One thing I was thinking about was the fact that some sites allow you to log into a site using your EMAIL OR USERNAME, or even JUST EMAIL.

To me, this sounds like a big risk, because you are now given 2 separate vectors to attack from, one from knowing the email, or one from knowing the Username.

But lets take this a step further, and assume we don't know the email, but do know the Username.

Lets say their password was cracked, and someone is in the account, which gives the attacker access to the user's "Registered Email Address." Or even if the attacker was able to SQLi the site's database and were able to get a list of email addresses and username/pw combos. This means the attacker can now do a lot of damage over a wide area.

With email listed, attackers now have access to new data that previously was not known. Assuming these people aren't smart, and reuse their passwords, a hacker now has access to their email account. Even if they didn't reuse their password we now have an email in order to start attacks.

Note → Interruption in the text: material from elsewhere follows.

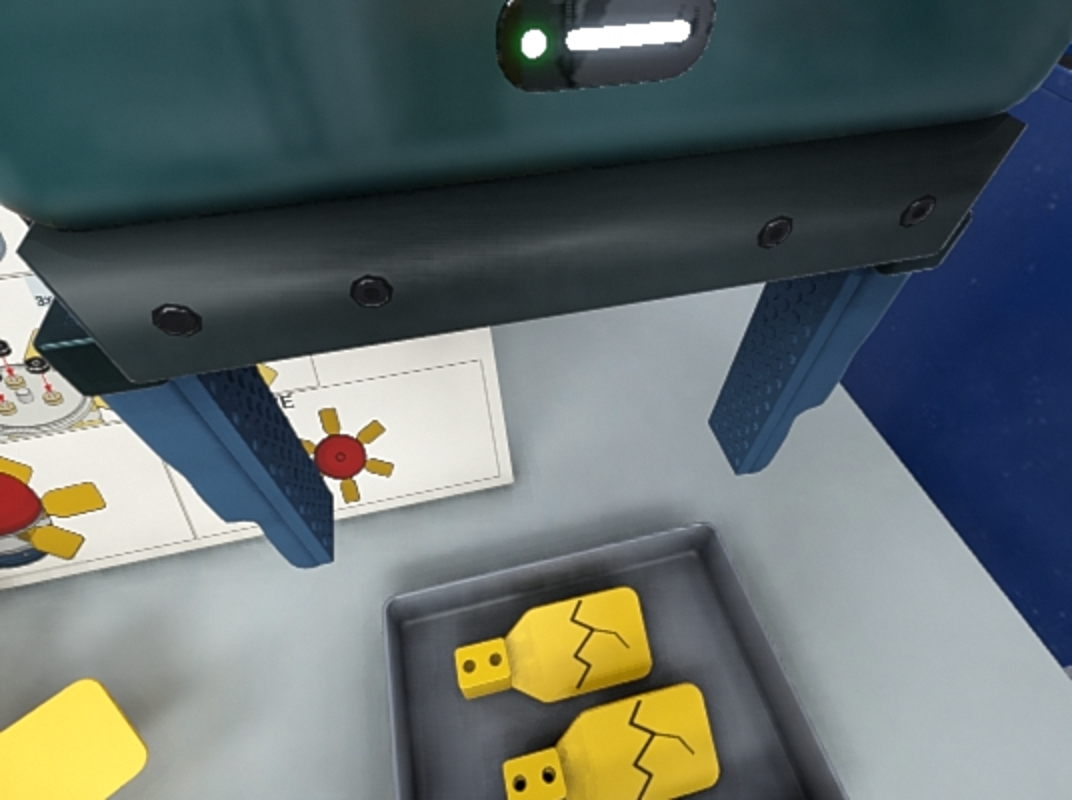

From there, we also have 2FA, which I'm not 100% how it works, but it seems to require authentication by using your mobile device, either a code or some sort of login from the device.

The thing is, I've heard that if someone sets up 2FA on your account, you can be locked out.... So what use does your email have now, besides providing additional information about you, that you really do not need.

My questions are.

  1. Is providing an email address these days actually useful, or is it a security risk due to providing additional information that could be harmful?

  2. If 2FA is enabled, and we get locked out of our account, would our email be able to save us? It seems 2FA has a higher permission level than the normal password reset of an email, so even if you did reset your password, the 2FA would not allow you in (granted I'm not sure how to reset 2FA).

Since an email address' only function (usually) is to provide a way to reset your password, it seems to me, that if we register an account, and then set up 2FA on a mobile device the email address is really not needed. Password resets could be sent to that 2FA device, so that it could change your password, without ever having to send it to an email... (not sure if this is done now, but figure this could be implemented).

So am I wrong to think that Emails are dangerous to provide these days, and that we could possibly accomplish what we want with just 2FA?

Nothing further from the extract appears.